Modern Slavery Compliance: A Wake-Up Call
Australia is tightening its stance on corporate accountability under the Modern Slavery Act 2018. In a recent letter-writing campaign to industry and law firms, the Anti-Slavery Commissioner highlighted the troubling number of entities failing to submit mandatory modern slavery statements. Hundreds, or potentially more than a thousand, remain non-compliant.
On 1 September 2025, the Attorney-General’s Department concluded its consultation on proposed reforms to the Modern Slavery Act. The changes aim to sharpen reporting and due diligence obligations, underpinned by a more rigorous compliance and enforcement framework.
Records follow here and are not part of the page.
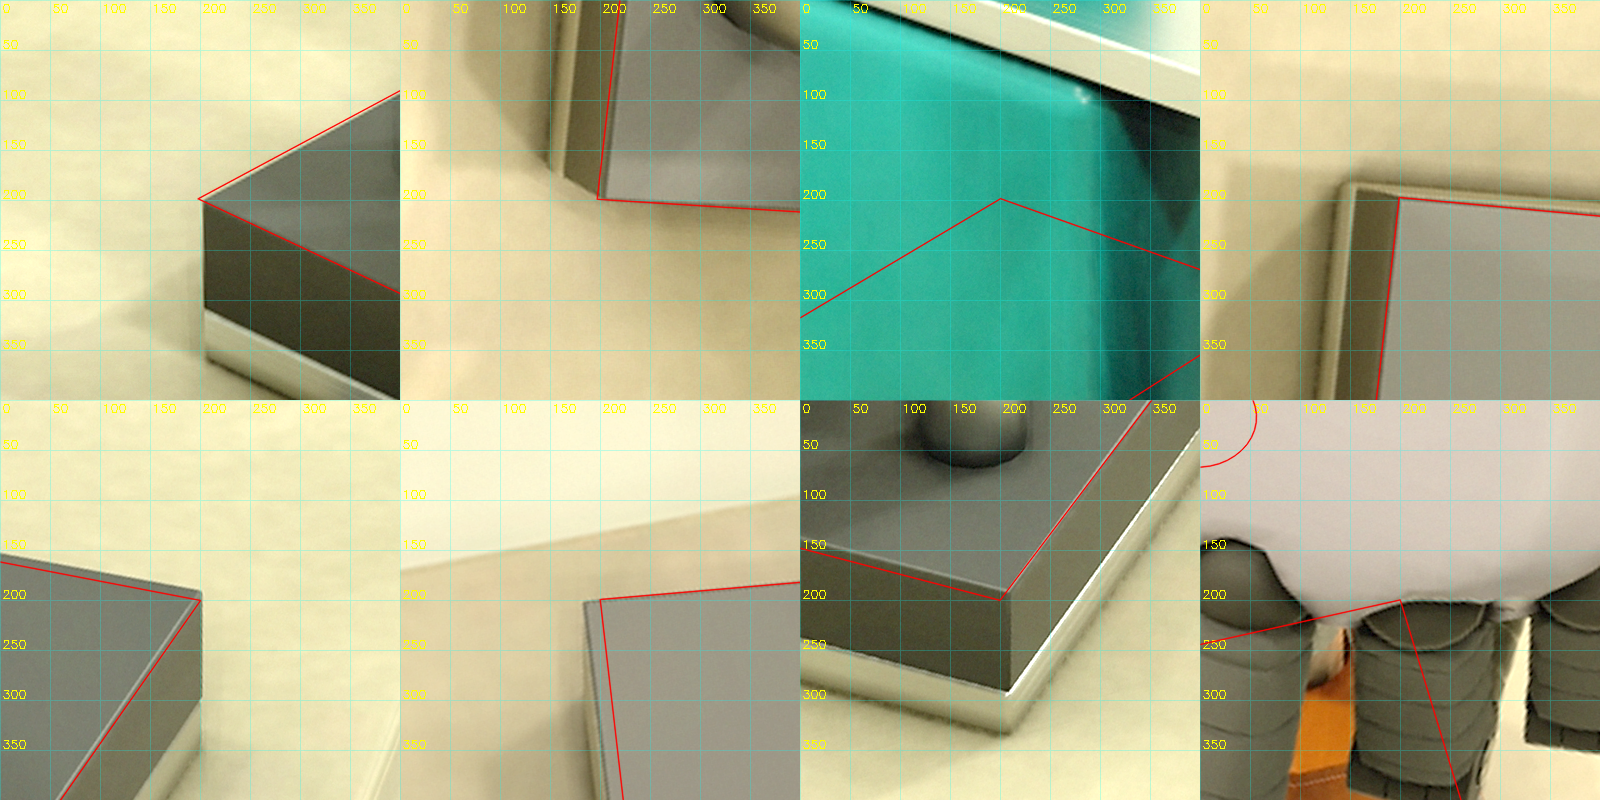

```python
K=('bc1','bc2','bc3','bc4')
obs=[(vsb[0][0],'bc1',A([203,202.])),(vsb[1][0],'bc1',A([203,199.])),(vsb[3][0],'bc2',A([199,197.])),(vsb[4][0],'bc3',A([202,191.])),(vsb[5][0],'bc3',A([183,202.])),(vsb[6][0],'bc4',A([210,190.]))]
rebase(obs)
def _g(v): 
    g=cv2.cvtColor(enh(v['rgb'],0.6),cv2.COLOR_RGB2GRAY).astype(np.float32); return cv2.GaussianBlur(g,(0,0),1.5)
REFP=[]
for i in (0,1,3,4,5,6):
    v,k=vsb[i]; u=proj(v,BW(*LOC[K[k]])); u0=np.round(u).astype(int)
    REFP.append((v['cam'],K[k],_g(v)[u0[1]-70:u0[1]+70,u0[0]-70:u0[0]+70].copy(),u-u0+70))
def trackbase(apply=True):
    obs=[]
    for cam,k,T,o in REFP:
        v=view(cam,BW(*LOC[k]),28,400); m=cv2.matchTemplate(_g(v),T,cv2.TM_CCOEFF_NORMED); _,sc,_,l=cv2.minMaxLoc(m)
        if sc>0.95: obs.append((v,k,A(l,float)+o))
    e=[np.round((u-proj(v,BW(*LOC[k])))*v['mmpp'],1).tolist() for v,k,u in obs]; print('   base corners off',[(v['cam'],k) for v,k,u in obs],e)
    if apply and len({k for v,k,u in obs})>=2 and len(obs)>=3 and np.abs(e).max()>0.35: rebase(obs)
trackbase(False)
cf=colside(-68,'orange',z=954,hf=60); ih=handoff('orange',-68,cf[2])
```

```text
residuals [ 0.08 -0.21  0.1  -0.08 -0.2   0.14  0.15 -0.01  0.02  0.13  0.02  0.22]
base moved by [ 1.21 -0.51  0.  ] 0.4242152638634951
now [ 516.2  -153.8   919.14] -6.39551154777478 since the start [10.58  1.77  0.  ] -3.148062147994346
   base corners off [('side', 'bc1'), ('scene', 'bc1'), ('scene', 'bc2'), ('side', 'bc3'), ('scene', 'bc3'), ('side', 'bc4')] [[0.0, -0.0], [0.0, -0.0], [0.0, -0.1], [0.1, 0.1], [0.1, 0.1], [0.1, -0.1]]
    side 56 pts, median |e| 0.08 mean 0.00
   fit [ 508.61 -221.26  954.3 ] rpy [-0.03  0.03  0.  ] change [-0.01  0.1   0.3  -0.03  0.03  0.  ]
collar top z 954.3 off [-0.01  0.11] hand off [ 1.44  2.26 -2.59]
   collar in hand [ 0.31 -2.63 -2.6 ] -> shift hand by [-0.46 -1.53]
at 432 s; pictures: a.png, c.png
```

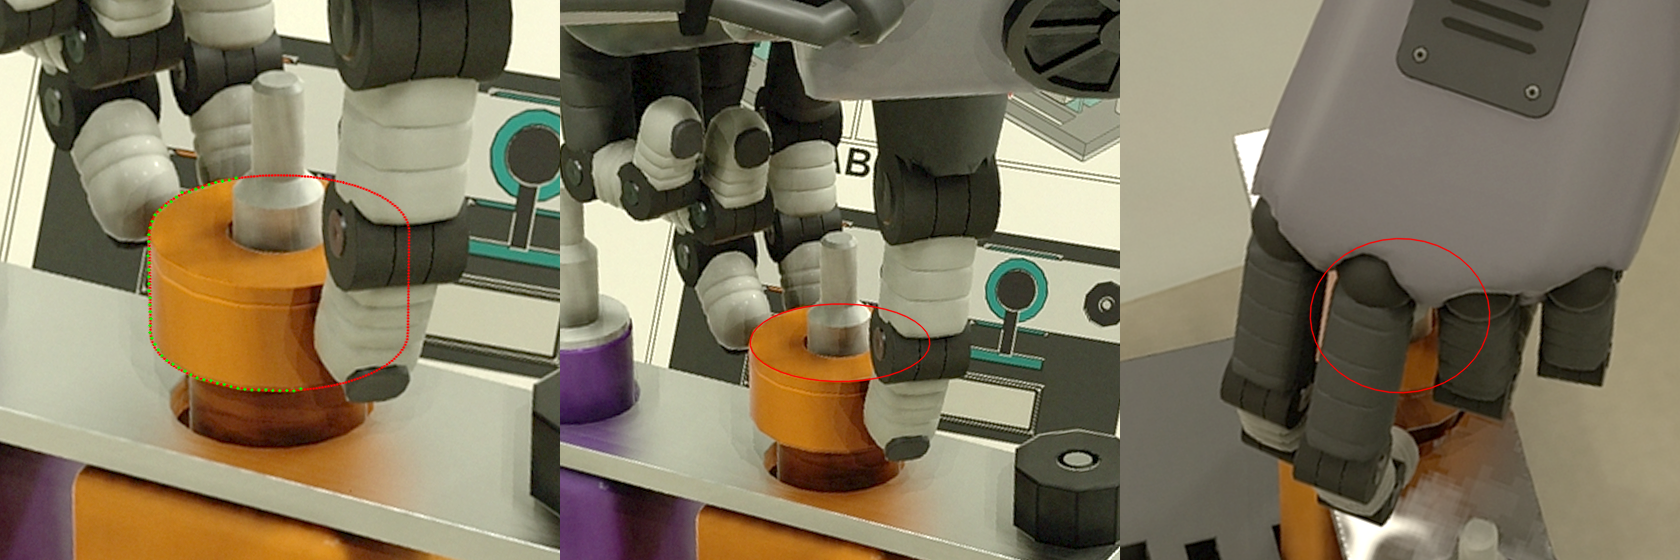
If adopted, the reforms would formalise mandatory disclosures through new rules, potentially expanding them to include grievance mechanisms, remediation processes, and reporting year-on-year changes.
The proposed updates are far from minor and technical changes—they represent a substantial overhaul that gives the scheme real regulatory teeth. Modern slavery compliance is no longer a box-ticking exercise. Soon, ignorance will no longer be a viable defence, and failure to act could carry serious consequences.
Payment Times Reform: Transparency Meets Enforcement
The July 2025 update from the Payment Times Reporting Regulator marks a turning point in Australia’s push for timely payments to small businesses. This update was the Regulator’s first with data collected under the reformed reporting requirements, and the changes are significant.
For a summary of what the new data tells us—and what you can learn about payment practices of large businesses—we recommend our example comparing Coles and Woolworths.
If you want to see who is leading the pack or how a specific entity is stacking up under the new criteria, you can also visit RGC’s Payment Times inFOCUS, a free tool to help you find, rank and compare payment times information.

The Regulator Shifts Its Focus
Not only has reporting created a new era of transparency for payment times, the Regulator also appears to be shifting gears—moving from passive data collection to active enforcement.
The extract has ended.